Moreover, in the current work we were able to describe the flow and velocity of a proximal left pulmonary branch in 7 out of 9 pigs. Previous works in swine described the anatomical occurrence of up to 6 pulmonary veins [34], while another study reported the presence of a proximal right pulmonary branch [35], making our finding of a proximal additional left pulmonary branch expected. Nonetheless, we were able to report for the first time the flow and velocity analysis of such a branch unveiling the possibilities that 4D-flow MRI may offer.

Nevertheless, our study is not exempted from limitations that need to be addressed. The experiments were performed during anaesthesia, being a possible confounder for reproducibility of the measurements. The study is limited due to the small number of animals, and larger sample size may be required to detect more subtle differences. The addition of a 25% dropout rate (proportion of eligible subjects who will not complete the study or provide only partial information) before planning a study can further increase the final sample size and confirm the present results.
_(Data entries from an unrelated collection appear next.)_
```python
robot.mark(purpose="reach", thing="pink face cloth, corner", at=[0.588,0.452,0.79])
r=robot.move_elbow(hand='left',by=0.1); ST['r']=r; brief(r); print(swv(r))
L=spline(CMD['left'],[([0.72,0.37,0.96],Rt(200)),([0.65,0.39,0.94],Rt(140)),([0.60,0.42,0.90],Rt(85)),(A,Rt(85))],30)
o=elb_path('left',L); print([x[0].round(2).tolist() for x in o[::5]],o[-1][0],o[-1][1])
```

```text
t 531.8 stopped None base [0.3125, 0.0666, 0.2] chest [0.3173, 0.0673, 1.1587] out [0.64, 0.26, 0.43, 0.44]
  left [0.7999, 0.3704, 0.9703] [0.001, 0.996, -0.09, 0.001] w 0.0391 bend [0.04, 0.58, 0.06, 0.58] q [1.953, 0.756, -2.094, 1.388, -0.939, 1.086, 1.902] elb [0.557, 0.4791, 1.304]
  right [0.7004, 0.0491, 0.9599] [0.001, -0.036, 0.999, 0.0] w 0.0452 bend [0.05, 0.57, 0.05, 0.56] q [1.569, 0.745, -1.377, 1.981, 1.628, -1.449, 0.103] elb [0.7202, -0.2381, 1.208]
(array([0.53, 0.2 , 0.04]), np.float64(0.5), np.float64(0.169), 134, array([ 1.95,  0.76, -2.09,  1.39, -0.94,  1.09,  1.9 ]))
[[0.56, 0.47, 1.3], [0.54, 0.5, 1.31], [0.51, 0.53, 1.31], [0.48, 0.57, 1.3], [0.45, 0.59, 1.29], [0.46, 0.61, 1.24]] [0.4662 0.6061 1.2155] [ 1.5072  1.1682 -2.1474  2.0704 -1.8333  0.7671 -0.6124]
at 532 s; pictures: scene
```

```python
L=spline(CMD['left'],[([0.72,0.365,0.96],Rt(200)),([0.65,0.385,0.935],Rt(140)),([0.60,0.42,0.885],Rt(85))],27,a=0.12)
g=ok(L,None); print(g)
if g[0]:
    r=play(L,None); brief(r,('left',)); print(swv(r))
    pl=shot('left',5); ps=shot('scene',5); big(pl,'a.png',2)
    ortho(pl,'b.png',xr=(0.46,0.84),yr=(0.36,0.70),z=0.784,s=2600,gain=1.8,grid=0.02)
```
Nonetheless, in one of our previous studies we were able to show that 5-to-11 pigs are required to achieve a 10% change in global longitudinal and circumferential strains, therefore, even if applied to other parameters, we can reasonably state that our animal cohort (n = 9) might be sufficient to evaluate major differences between groups.

Furthermore, we have employed unmodified protocols that had previously been validated in congenital heart disease and involved VENC up to 250 cm/s. In retrospect, the averaged peak velocities encountered in our animal cohort were found to be 90 cm/s and 140 cm/s during rest and stress, respectively. Therefore, smaller VENCs would have been feasible for reduced noise in the velocity maps, without the risk for wraparound artifacts in the (heterogeneous) flow patterns in the acquired 4D-flow MRI volume.

Flow datasets were checked for motion artifacts by the observers. Rest and stress images were not co-registered and the ROIs drawn at rest were not transferred to the stress dataset. The observers were trained to identify the location of MPRI manually, which might introduce additional errors.